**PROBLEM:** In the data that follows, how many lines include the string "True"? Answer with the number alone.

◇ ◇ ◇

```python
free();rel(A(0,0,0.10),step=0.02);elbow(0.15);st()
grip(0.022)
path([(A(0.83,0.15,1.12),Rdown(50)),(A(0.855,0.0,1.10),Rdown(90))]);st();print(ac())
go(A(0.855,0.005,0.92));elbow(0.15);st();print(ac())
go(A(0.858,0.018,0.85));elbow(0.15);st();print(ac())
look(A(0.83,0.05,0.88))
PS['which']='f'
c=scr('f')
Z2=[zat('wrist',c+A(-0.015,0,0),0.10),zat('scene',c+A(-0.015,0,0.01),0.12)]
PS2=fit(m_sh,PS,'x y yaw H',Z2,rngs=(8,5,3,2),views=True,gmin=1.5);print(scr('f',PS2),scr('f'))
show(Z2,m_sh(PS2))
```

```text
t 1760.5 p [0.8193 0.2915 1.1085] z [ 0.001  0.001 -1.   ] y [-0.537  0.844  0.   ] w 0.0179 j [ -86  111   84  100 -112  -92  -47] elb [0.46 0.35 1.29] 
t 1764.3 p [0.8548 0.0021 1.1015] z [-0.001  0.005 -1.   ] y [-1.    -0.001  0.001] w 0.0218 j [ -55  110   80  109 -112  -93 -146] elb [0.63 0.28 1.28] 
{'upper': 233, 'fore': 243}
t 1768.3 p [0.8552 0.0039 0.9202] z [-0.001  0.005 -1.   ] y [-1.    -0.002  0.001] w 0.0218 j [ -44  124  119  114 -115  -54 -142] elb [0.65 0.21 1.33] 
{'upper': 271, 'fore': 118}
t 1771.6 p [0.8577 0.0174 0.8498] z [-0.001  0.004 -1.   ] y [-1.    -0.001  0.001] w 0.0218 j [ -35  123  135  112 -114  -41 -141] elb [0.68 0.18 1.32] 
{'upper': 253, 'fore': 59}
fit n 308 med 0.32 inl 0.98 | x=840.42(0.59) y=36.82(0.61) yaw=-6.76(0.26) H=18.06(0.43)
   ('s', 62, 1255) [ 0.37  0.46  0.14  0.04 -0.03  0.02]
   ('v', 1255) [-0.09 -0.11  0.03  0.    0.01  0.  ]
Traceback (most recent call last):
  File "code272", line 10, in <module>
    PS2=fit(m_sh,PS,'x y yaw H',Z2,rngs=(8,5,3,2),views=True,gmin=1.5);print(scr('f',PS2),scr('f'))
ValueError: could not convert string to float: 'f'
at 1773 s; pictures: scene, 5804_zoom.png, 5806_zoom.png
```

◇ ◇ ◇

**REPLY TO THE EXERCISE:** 2